The evolution of the CDMO sector is propelled by rising manufacturing standards, the advent of groundbreaking therapies, and a shift towards personalized medicine.

CHEManager asked executives and industry experts from a broad range of CDMOs to share their views on how their companies are dealing with this changing economic environment and the resulting opportunities and challenges. We proposed to discuss the following aspects:

• (How) have the rules of the CDMO market changed since the pandemic of 2020/21?
• What do you consider the most important growth drivers for CDMOs?
• What is your company’s strategy to grow the market share in the CDMO industry?

Shift from Manufacturer to Technology Leader

Ludwig de Mot: In a diverse CDMO environment, EuroAPI is in a unique position to take advantage of market trends. The first of these is the shift from providing manufacturing services to becoming technology leaders. At EuroAPI, we partner a wide range of organizations, from biotech to big pharma companies, to address their needs for innovative molecules such as peptides and oligonucleotides, now growing at +10% CAGR. With the boom in precision medicine, we act as an enabler for targeted therapies notably in the domains of rare diseases, the central nervous system, oncology, and immunology. For example, we signed a partnership with the French biotech SQY Therapeutics for an antisense oligonucleotide to treat a genetic disease. We are also seeing increased demand for highly sophisticated peptides, oligonucleotides and conjugates. Among the 14 new contracts signed during the first half-year, EuroAPI contracted a new peptide-PMO conjugate project, making nearly 80 CDMO projects in our portfolio.
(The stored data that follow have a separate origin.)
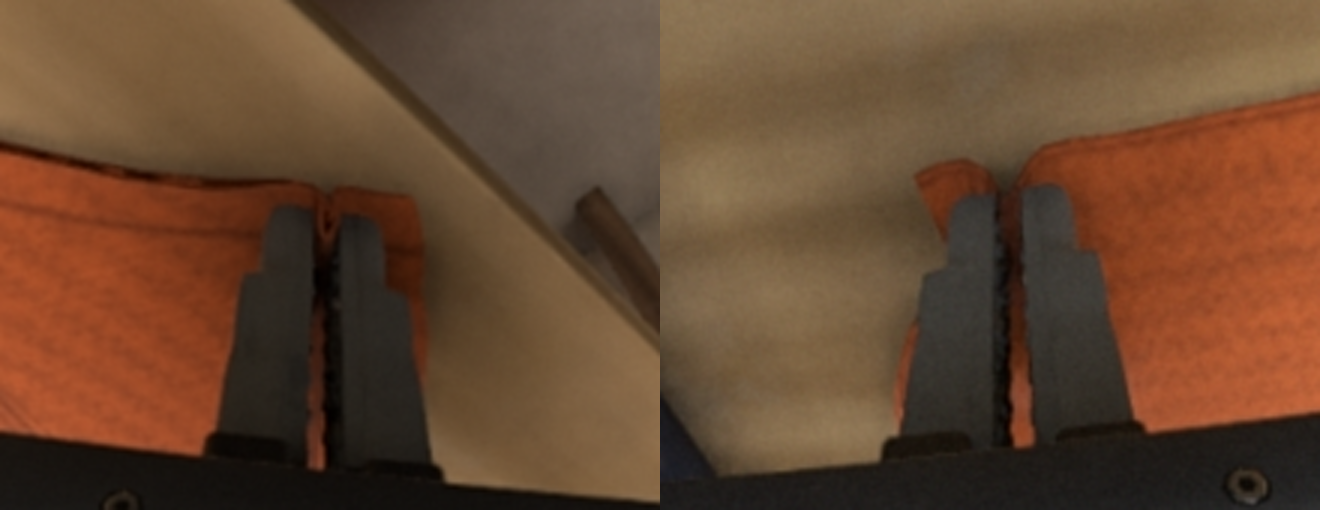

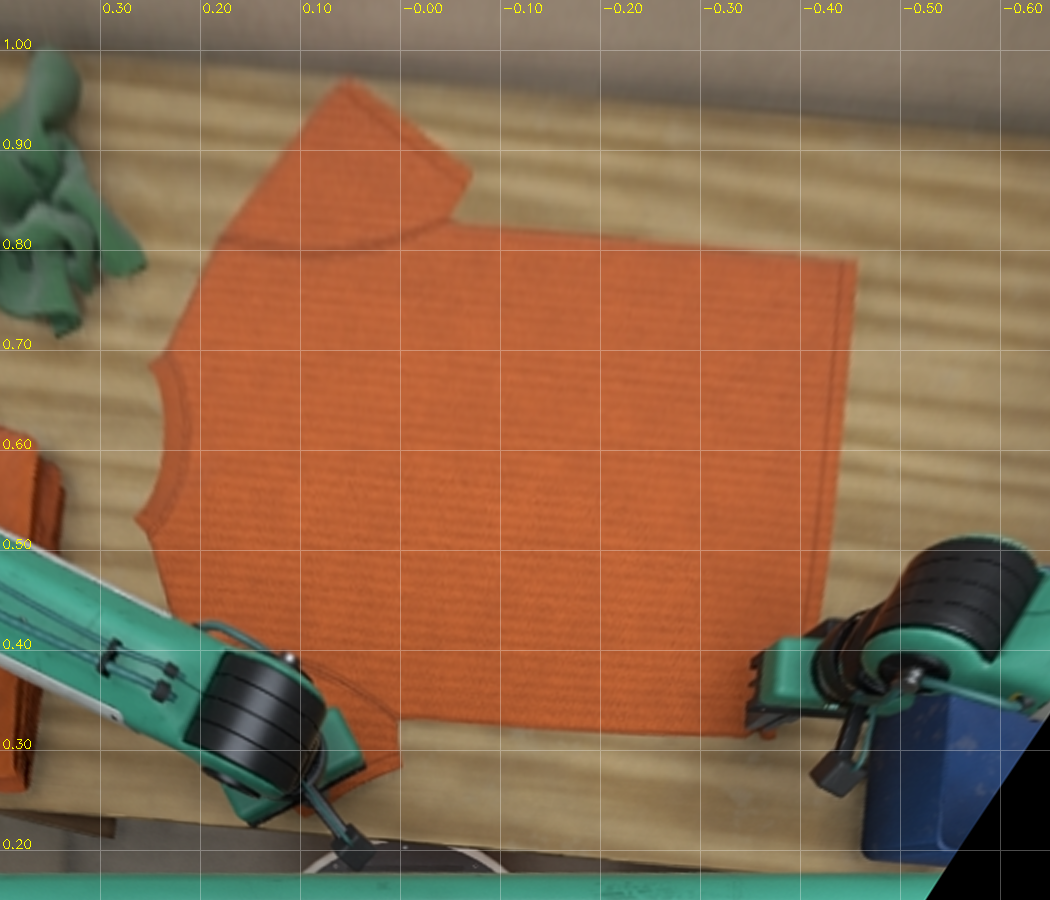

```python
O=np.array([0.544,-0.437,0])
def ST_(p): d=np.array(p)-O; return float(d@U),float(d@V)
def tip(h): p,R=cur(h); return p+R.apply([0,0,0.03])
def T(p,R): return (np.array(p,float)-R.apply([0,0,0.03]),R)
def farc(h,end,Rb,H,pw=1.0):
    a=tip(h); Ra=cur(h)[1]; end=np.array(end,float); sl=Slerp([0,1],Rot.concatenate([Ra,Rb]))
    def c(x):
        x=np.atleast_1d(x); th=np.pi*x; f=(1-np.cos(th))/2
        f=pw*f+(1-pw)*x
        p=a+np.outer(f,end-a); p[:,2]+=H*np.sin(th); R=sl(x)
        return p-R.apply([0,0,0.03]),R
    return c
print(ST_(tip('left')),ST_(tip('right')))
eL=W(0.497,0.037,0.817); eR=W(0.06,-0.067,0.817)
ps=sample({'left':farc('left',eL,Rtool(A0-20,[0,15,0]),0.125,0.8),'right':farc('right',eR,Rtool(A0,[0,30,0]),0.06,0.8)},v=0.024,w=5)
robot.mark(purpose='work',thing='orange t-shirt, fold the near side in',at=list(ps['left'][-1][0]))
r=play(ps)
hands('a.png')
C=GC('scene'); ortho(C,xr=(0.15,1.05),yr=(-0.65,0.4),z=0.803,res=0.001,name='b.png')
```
“CDMOs are addressing a broader range of therapeutic areas for chronic diseases such as obesity,
diabetes and cardiovascular conditions.”

In a second major trend, CDMOs are addressing a broader range of therapeutic areas for chronic diseases such as obesity, diabetes and cardiovascular conditions. Although until recently the peptide market was less at  tractive than the oligonucleotide market, the trend has changed since last year due to strong acceleration driven by GLP-1 agonist drugs. The market now needs much larger-scale capacities for both peptides and oligonucleotides, so we are investing €17 million in these products.
Small molecules still have a key role to play but they are growing increasingly complex and more active. As a result they require a larger number of synthesis steps, and more sophisticated control of API physical quality and particle size. So to further complement its internal assets, EuroAPI has partnered with Basel-based SpiroChem to ensure the continuity of API development, and has invested in state-of-the-art high-potency GMP facilities, especially to produce sophisticated payloads for booming antibody-drug conjugates.